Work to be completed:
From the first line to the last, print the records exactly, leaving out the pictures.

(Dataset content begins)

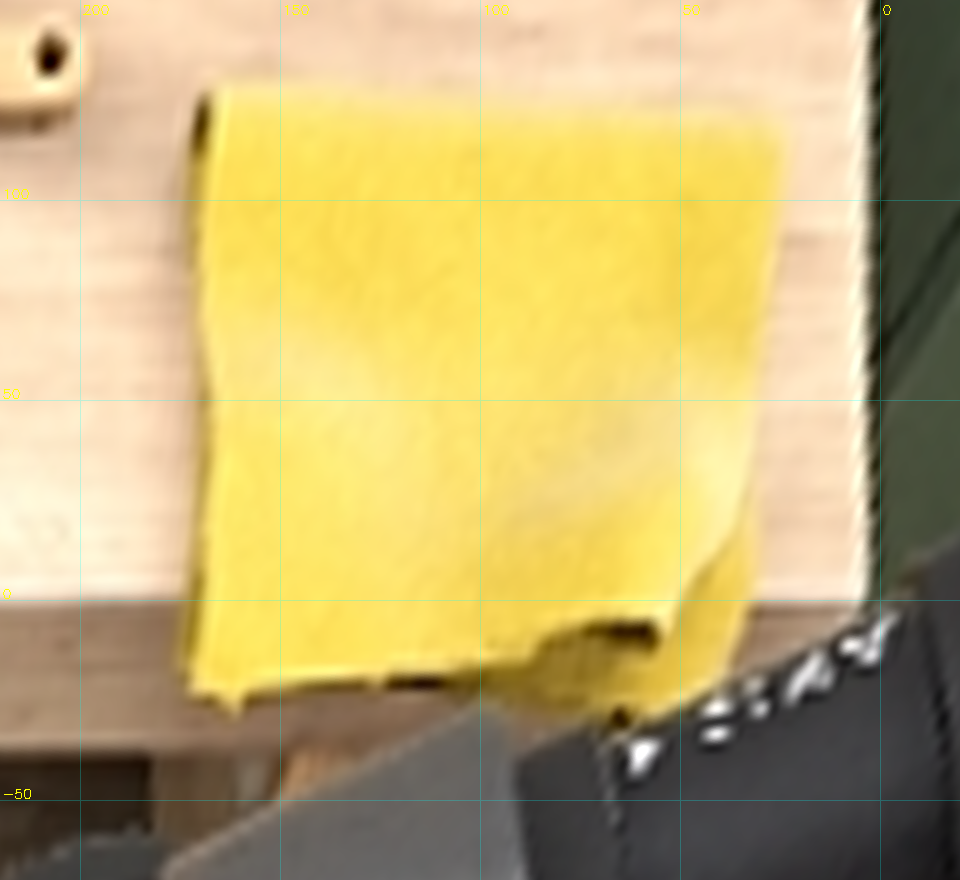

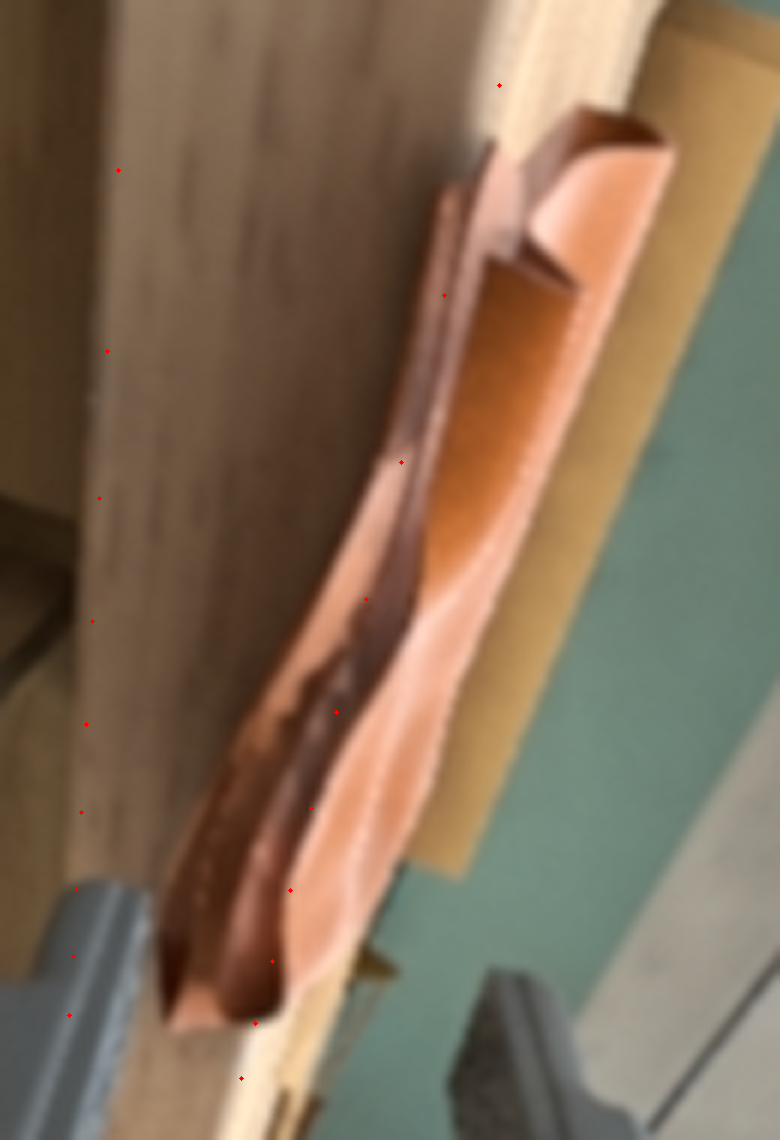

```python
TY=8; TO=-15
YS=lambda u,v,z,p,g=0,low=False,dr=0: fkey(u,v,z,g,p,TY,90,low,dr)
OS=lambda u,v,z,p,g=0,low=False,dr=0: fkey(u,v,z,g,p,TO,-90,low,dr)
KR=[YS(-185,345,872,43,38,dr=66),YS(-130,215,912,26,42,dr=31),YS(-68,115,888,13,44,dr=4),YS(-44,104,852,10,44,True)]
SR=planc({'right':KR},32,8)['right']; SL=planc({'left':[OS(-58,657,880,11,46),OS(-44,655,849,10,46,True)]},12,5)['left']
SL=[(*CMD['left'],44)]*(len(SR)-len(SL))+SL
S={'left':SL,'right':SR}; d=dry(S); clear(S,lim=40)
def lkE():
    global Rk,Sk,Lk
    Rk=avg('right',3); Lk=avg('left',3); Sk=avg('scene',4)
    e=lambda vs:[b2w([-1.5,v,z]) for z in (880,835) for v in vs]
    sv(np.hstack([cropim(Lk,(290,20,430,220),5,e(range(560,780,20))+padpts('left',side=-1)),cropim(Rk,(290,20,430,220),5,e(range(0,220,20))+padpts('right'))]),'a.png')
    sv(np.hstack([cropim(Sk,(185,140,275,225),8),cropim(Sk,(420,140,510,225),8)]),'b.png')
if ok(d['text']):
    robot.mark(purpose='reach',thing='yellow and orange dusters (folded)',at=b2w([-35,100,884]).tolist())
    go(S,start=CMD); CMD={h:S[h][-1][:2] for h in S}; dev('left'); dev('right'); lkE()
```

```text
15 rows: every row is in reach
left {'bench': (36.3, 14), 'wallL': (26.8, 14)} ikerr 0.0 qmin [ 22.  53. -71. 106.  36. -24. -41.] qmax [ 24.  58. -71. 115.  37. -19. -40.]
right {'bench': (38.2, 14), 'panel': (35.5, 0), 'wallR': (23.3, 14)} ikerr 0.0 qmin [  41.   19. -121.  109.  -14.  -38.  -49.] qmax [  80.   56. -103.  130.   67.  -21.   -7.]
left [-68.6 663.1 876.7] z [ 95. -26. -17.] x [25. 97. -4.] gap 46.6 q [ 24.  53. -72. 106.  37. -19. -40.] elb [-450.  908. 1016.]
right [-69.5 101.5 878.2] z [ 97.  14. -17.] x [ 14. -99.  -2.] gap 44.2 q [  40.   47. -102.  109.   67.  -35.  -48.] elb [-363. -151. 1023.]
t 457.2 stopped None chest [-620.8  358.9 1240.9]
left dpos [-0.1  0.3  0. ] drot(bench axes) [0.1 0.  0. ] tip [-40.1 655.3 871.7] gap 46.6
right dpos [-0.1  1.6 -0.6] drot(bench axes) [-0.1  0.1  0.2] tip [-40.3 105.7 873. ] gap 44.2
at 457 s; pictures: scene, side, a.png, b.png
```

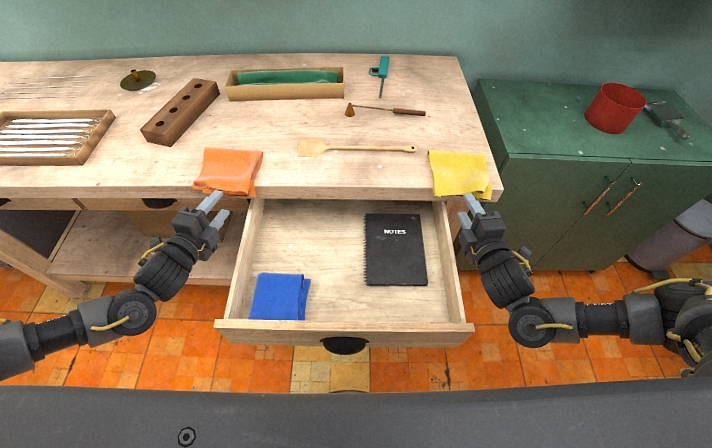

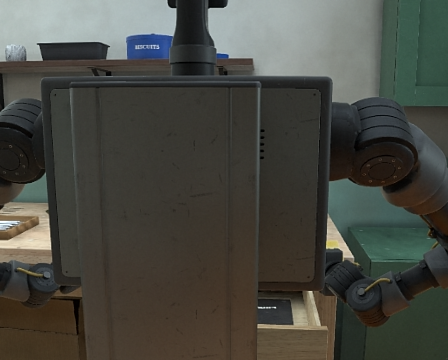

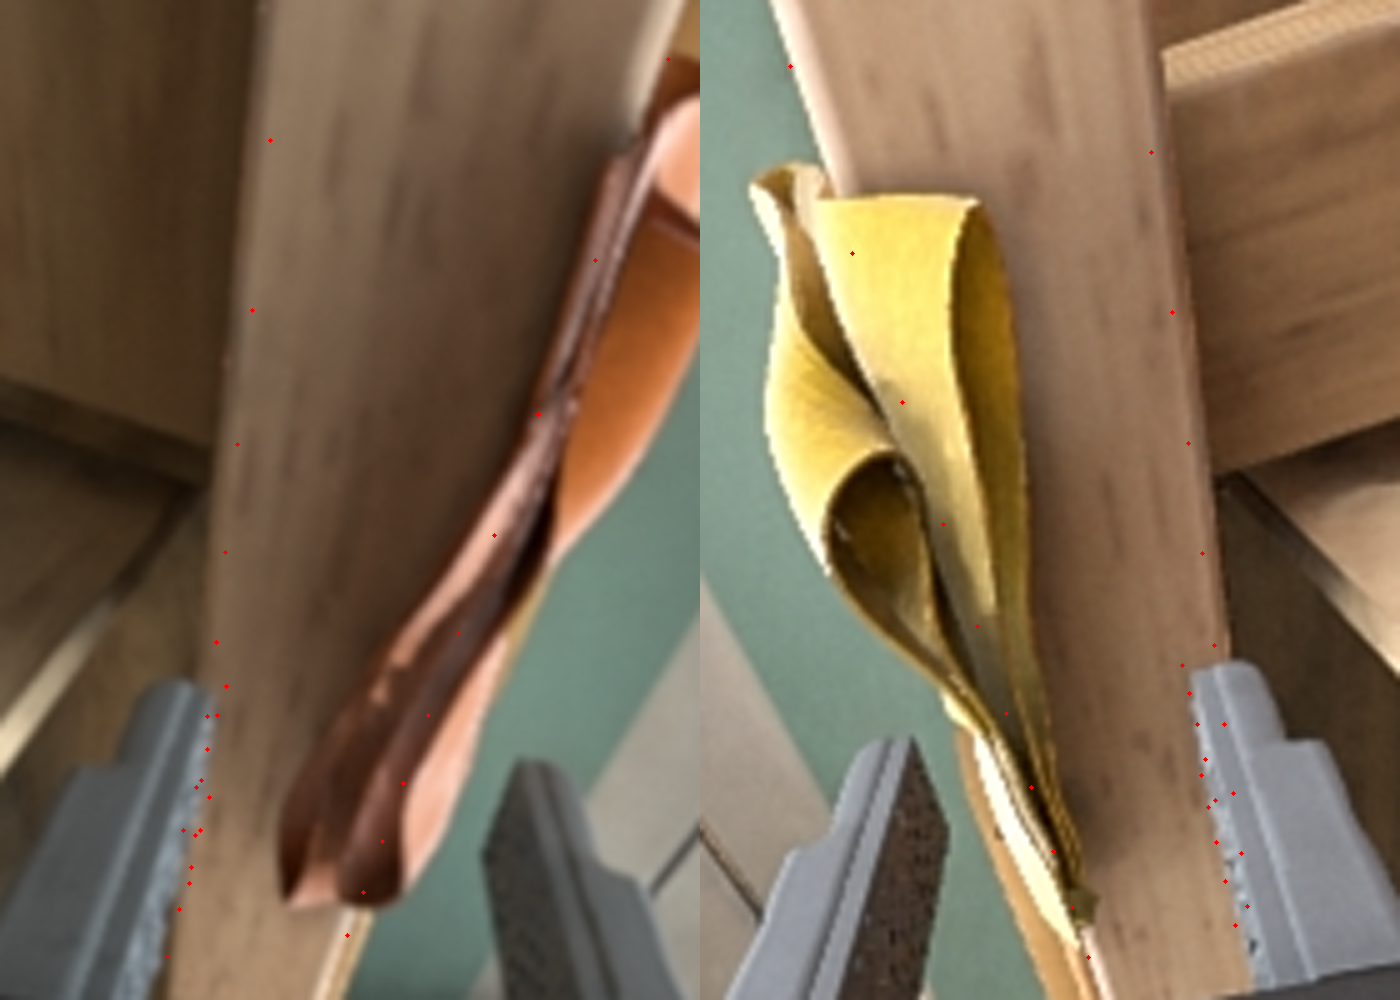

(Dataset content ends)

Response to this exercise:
```python
TY=8; TO=-15
YS=lambda u,v,z,p,g=0,low=False,dr=0: fkey(u,v,z,g,p,TY,90,low,dr)
OS=lambda u,v,z,p,g=0,low=False,dr=0: fkey(u,v,z,g,p,TO,-90,low,dr)
KR=[YS(-185,345,872,43,38,dr=66),YS(-130,215,912,26,42,dr=31),YS(-68,115,888,13,44,dr=4),YS(-44,104,852,10,44,True)]
SR=planc({'right':KR},32,8)['right']; SL=planc({'left':[OS(-58,657,880,11,46),OS(-44,655,849,10,46,True)]},12,5)['left']
SL=[(*CMD['left'],44)]*(len(SR)-len(SL))+SL
S={'left':SL,'right':SR}; d=dry(S); clear(S,lim=40)
def lkE():
    global Rk,Sk,Lk
    Rk=avg('right',3); Lk=avg('left',3); Sk=avg('scene',4)
    e=lambda vs:[b2w([-1.5,v,z]) for z in (880,835) for v in vs]
    sv(np.hstack([cropim(Lk,(290,20,430,220),5,e(range(560,780,20))+padpts('left',side=-1)),cropim(Rk,(290,20,430,220),5,e(range(0,220,20))+padpts('right'))]),'a.png')
    sv(np.hstack([cropim(Sk,(185,140,275,225),8),cropim(Sk,(420,140,510,225),8)]),'b.png')
if ok(d['text']):
    robot.mark(purpose='reach',thing='yellow and orange dusters (folded)',at=b2w([-35,100,884]).tolist())
    go(S,start=CMD); CMD={h:S[h][-1][:2] for h in S}; dev('left'); dev('right'); lkE()
```

```text
15 rows: every row is in reach
left {'bench': (36.3, 14), 'wallL': (26.8, 14)} ikerr 0.0 qmin [ 22.  53. -71. 106.  36. -24. -41.] qmax [ 24.  58. -71. 115.  37. -19. -40.]
right {'bench': (38.2, 14), 'panel': (35.5, 0), 'wallR': (23.3, 14)} ikerr 0.0 qmin [  41.   19. -121.  109.  -14.  -38.  -49.] qmax [  80.   56. -103.  130.   67.  -21.   -7.]
left [-68.6 663.1 876.7] z [ 95. -26. -17.] x [25. 97. -4.] gap 46.6 q [ 24.  53. -72. 106.  37. -19. -40.] elb [-450.  908. 1016.]
right [-69.5 101.5 878.2] z [ 97.  14. -17.] x [ 14. -99.  -2.] gap 44.2 q [  40.   47. -102.  109.   67.  -35.  -48.] elb [-363. -151. 1023.]
t 457.2 stopped None chest [-620.8  358.9 1240.9]
left dpos [-0.1  0.3  0. ] drot(bench axes) [0.1 0.  0. ] tip [-40.1 655.3 871.7] gap 46.6
right dpos [-0.1  1.6 -0.6] drot(bench axes) [-0.1  0.1  0.2] tip [-40.3 105.7 873. ] gap 44.2
at 457 s; pictures: scene, side, a.png, b.png
```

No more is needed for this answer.